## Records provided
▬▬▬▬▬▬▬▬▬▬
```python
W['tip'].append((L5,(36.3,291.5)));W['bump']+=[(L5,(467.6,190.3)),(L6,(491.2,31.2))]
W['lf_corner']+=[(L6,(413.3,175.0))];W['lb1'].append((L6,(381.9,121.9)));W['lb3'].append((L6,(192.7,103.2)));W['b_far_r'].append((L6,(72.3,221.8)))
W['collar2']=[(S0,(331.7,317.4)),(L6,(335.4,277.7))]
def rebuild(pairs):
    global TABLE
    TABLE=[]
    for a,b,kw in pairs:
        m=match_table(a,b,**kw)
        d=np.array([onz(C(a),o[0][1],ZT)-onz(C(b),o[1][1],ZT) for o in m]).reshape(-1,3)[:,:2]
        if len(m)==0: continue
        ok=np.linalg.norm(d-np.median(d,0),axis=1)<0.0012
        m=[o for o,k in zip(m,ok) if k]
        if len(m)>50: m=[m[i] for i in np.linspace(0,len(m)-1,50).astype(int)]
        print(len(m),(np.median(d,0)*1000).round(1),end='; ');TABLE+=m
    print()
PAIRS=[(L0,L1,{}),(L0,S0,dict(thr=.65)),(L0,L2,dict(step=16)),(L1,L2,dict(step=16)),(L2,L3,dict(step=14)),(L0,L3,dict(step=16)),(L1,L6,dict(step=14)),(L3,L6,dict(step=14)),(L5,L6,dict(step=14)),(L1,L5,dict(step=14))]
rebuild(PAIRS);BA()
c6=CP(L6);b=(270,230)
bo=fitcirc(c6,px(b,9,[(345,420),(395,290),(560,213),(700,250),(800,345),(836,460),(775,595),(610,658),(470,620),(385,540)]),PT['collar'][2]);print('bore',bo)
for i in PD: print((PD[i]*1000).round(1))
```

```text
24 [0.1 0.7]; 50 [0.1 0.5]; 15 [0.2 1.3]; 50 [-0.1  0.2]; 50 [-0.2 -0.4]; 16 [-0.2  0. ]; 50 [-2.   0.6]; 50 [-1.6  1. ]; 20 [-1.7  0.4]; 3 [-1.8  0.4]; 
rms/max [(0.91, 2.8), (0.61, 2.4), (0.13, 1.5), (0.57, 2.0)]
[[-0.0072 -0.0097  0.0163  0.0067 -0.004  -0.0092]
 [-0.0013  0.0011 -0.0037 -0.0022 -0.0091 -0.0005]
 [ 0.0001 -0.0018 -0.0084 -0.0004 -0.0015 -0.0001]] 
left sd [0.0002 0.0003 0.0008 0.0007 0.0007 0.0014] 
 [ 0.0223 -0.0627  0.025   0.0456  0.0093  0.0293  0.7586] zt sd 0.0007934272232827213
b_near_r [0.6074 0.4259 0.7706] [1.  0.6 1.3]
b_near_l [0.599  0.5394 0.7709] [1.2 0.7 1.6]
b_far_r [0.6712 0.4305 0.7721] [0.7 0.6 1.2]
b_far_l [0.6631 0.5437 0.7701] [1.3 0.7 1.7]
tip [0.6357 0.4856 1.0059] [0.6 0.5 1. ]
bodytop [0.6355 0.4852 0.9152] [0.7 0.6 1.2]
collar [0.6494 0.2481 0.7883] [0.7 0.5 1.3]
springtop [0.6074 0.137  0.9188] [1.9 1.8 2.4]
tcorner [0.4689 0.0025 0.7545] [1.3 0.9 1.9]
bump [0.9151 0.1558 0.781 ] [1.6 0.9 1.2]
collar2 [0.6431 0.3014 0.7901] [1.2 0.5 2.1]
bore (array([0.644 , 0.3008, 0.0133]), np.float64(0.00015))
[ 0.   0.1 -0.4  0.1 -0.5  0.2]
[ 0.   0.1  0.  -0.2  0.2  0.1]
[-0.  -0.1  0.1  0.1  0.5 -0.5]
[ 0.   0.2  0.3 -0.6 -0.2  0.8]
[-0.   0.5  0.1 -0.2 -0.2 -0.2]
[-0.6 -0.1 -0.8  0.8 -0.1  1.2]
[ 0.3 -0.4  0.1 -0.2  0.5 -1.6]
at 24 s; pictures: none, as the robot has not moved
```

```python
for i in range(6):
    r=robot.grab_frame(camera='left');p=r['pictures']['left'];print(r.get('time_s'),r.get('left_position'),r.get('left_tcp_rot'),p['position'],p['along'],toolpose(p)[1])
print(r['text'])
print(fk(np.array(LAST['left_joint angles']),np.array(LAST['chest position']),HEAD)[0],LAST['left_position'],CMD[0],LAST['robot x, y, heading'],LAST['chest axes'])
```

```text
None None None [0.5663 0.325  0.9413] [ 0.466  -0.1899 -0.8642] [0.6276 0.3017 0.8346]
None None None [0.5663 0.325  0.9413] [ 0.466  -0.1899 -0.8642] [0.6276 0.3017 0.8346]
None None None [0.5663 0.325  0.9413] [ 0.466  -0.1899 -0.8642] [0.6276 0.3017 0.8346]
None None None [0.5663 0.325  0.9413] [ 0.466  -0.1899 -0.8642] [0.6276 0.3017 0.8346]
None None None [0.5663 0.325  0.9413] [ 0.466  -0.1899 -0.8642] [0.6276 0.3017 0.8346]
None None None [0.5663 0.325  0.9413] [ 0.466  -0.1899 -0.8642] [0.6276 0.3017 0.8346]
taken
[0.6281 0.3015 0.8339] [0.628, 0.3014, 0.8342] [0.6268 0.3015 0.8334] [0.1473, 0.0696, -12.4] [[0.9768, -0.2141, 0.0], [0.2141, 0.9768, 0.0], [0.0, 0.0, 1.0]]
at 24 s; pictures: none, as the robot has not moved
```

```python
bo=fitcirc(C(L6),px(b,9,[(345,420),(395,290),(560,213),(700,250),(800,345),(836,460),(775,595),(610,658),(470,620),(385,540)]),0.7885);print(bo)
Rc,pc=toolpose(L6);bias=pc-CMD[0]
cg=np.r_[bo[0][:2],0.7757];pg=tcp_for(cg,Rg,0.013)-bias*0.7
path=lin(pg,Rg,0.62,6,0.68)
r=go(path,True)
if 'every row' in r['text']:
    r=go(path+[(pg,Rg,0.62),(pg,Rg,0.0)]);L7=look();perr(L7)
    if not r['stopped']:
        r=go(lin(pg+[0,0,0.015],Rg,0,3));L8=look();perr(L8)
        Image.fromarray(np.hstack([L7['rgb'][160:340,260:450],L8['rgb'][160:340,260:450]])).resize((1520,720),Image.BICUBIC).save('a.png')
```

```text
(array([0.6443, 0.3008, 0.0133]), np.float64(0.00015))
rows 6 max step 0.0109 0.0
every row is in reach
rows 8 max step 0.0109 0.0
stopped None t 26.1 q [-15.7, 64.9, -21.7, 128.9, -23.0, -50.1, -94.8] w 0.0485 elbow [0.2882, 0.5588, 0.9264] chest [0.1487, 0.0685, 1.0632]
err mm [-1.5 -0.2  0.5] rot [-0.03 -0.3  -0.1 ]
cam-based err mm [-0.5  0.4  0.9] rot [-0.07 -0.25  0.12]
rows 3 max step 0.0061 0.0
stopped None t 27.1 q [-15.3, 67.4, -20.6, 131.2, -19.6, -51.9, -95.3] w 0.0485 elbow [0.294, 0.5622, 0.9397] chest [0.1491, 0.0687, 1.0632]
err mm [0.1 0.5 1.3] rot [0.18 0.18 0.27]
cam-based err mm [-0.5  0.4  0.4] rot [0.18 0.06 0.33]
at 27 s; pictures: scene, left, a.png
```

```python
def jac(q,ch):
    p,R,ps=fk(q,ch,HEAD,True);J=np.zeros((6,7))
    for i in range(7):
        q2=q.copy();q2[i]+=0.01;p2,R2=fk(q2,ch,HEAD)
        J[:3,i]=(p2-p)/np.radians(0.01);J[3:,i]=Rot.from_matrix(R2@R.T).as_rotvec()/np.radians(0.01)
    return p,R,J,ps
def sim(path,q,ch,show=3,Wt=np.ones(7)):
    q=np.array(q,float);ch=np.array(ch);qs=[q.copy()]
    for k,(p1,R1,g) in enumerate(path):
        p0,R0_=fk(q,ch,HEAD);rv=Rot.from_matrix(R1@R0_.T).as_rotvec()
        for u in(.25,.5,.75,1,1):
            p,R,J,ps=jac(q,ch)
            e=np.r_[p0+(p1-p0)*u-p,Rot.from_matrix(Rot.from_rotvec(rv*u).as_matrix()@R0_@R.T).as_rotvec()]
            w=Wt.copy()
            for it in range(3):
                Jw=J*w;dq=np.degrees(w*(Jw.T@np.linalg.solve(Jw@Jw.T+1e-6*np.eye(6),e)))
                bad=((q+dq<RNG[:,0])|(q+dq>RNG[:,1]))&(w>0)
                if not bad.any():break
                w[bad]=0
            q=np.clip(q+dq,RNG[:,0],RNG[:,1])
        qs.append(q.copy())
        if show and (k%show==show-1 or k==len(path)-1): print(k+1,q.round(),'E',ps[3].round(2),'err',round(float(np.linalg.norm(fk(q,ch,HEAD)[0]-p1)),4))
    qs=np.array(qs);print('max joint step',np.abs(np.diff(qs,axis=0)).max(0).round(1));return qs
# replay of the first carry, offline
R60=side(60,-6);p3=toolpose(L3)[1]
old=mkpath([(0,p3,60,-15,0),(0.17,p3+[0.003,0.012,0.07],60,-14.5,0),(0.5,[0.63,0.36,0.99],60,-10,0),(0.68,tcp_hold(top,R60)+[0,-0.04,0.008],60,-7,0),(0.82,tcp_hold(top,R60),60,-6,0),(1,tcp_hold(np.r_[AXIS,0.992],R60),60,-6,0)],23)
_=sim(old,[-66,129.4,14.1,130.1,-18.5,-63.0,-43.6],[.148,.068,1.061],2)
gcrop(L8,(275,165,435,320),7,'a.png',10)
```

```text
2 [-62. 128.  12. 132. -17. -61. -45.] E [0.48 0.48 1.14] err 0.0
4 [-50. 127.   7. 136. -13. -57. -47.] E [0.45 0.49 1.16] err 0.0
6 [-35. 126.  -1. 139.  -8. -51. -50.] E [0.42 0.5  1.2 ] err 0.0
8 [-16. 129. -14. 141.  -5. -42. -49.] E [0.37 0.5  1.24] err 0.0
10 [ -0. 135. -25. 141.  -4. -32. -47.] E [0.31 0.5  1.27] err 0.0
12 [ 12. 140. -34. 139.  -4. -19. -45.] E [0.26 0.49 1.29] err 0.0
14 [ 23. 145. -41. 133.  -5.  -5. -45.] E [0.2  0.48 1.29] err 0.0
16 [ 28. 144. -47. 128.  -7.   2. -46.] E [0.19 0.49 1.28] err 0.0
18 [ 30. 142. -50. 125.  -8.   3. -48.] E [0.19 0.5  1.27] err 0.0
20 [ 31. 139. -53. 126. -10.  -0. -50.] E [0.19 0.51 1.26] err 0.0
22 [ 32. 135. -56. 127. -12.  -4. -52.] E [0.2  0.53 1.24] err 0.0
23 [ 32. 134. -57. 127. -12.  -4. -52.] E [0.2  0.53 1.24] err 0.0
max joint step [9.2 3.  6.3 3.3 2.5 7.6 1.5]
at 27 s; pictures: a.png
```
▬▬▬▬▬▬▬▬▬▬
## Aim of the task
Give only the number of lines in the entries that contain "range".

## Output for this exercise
3